Prophylactic mass vaccination programmes are not a realistic option in the battle to prevent new Ebolavirus outbreaks, a University of the Kent-led research team has shown. The findings come as the World Health Organisation has announced a new Ebola virus outbreak in the Democratic Republic of Kongo.
The team analysed the prospects for various Ebolavirus vaccines and found that, for the foreseable future at least, Ebolavirus outbreak control depends on surveillance and the isolation of cases.
The researchers' analysis revealed that very high proportions of potentially affected populations would need to be protected by vaccination to establish herd immunity, i.e. the level of immunity that prevents virus transmission within a population.
The study, entitled Herd immunity to Ebolaviruses is not a realistic target for current vaccination strategies identified that, in the critical phases of many Ebola virus outbreaks, the average infected individual infects four or more other people, which enables the virus to spread rapidly.
At this level, 80% of a population would need to be immunized to prevent outbreaks, even if a highly effective vaccine that protects 90% of individuals after vaccination was available.

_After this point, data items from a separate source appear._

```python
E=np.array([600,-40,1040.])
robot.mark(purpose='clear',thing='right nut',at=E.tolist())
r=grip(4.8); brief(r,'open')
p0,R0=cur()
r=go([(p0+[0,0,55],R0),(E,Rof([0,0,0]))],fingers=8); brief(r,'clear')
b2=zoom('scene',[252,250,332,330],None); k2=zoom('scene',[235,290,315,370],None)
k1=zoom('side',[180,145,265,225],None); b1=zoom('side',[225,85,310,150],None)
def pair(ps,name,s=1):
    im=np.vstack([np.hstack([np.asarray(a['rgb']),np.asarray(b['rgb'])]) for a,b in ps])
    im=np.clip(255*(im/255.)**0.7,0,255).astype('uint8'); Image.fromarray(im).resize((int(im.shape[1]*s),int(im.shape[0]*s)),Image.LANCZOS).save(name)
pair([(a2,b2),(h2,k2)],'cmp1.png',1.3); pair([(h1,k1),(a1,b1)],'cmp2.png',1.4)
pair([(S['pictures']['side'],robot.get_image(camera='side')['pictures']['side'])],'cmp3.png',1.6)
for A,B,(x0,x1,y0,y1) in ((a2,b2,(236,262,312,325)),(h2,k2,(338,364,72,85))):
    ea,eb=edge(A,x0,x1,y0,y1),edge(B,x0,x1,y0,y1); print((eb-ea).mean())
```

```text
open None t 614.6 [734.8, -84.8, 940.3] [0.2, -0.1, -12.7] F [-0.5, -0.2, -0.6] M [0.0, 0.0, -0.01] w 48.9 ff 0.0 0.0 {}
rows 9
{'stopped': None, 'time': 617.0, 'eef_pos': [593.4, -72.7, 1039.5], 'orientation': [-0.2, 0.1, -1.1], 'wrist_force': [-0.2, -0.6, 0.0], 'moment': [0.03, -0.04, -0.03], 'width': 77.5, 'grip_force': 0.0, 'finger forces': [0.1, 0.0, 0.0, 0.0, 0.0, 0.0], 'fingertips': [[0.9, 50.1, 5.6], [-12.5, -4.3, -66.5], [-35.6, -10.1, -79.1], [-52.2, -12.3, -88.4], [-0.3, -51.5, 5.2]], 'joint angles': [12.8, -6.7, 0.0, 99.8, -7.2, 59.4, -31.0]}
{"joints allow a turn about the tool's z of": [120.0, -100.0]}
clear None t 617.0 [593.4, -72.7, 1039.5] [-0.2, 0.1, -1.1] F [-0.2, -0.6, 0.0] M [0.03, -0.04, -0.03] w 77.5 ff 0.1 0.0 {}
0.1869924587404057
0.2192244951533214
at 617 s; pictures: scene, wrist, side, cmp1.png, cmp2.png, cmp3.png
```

Such vaccination rates are currently unachievable. In a vaccination trial during the West African Ebola virus epidemic, only 49% of individuals who had been in contact with Ebola virus patients could be vaccinated. Thirty-four percent of contacts refused vaccination although they had been exposed to the disease.
There are currently no clinical vaccine candidates available that protect against all four human-pathogenic Ebolaviruses. It also remains unclear, say the researchers led by Professor Martin Michaelis, of Kent's School of Biosciences, whether the available vaccine candidates provide the long-term protection that is required for the sort of prophylactic mass vaccination programme that could prevent Ebola, which becomes repeatedly introduced into the human population from animal reservoirs.

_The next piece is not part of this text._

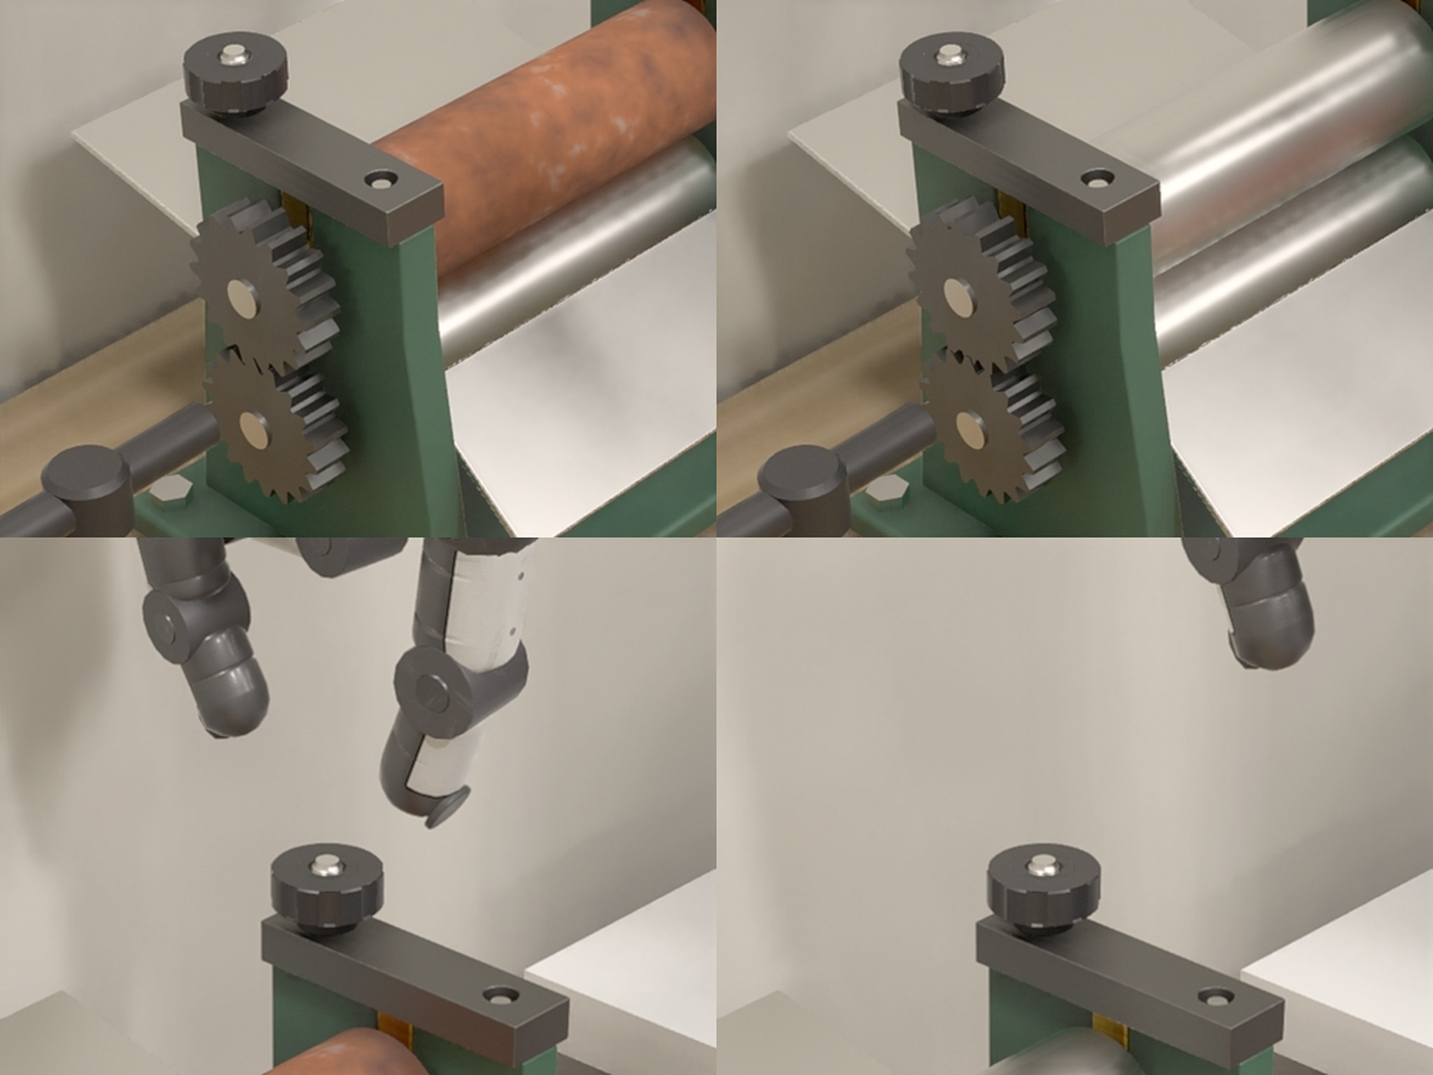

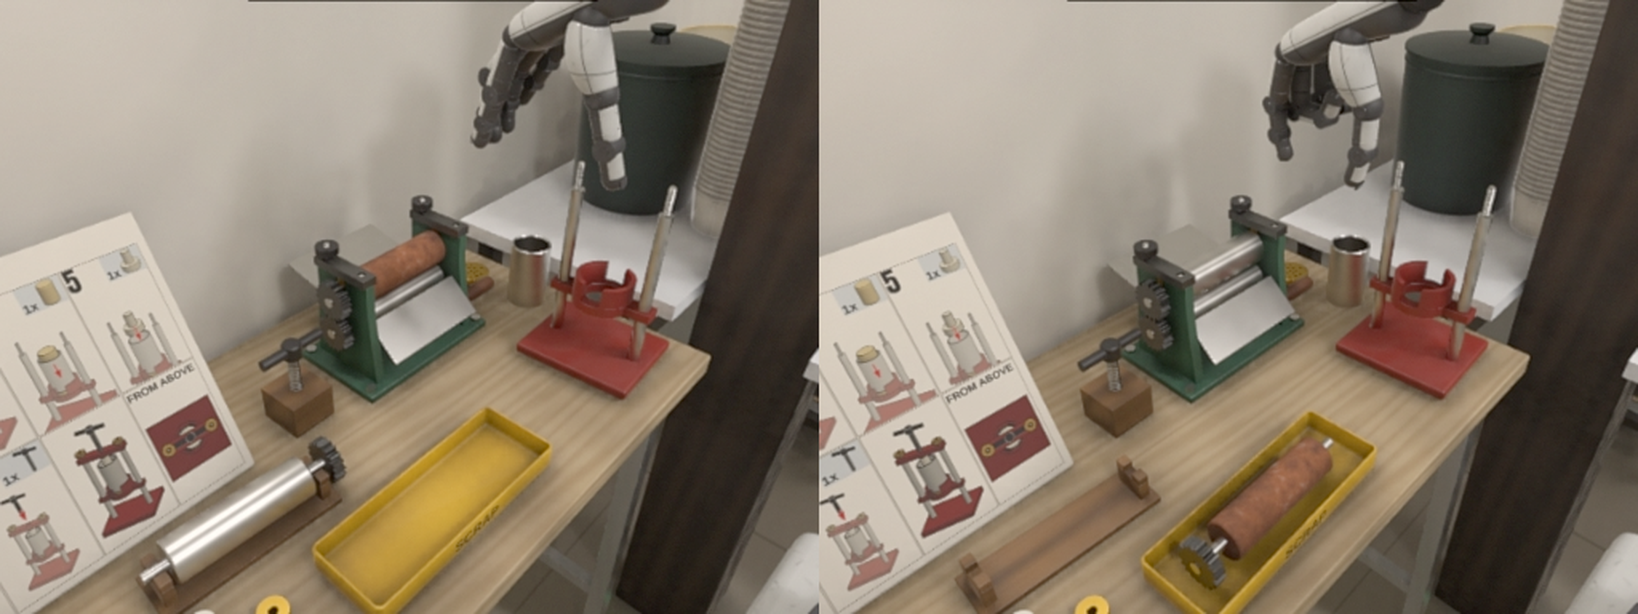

A large vaccination programme would also be costly and impractical, the study points out. Costs for current Ebolavirus vaccine candidates are estimated to be in a range of US$ 15-20 per dose, with some 462 million people living in the areas affected by Ebolavirus outbreaks, many of them in very remote rural areas.
In the absence of a realistic prophylactic mass vaccination programme, the researchers conclude that clinical vaccine candidates will need to be focused on health care workers who are often involved in disease transmission, potentially in combination with the vaccination of patient contacts.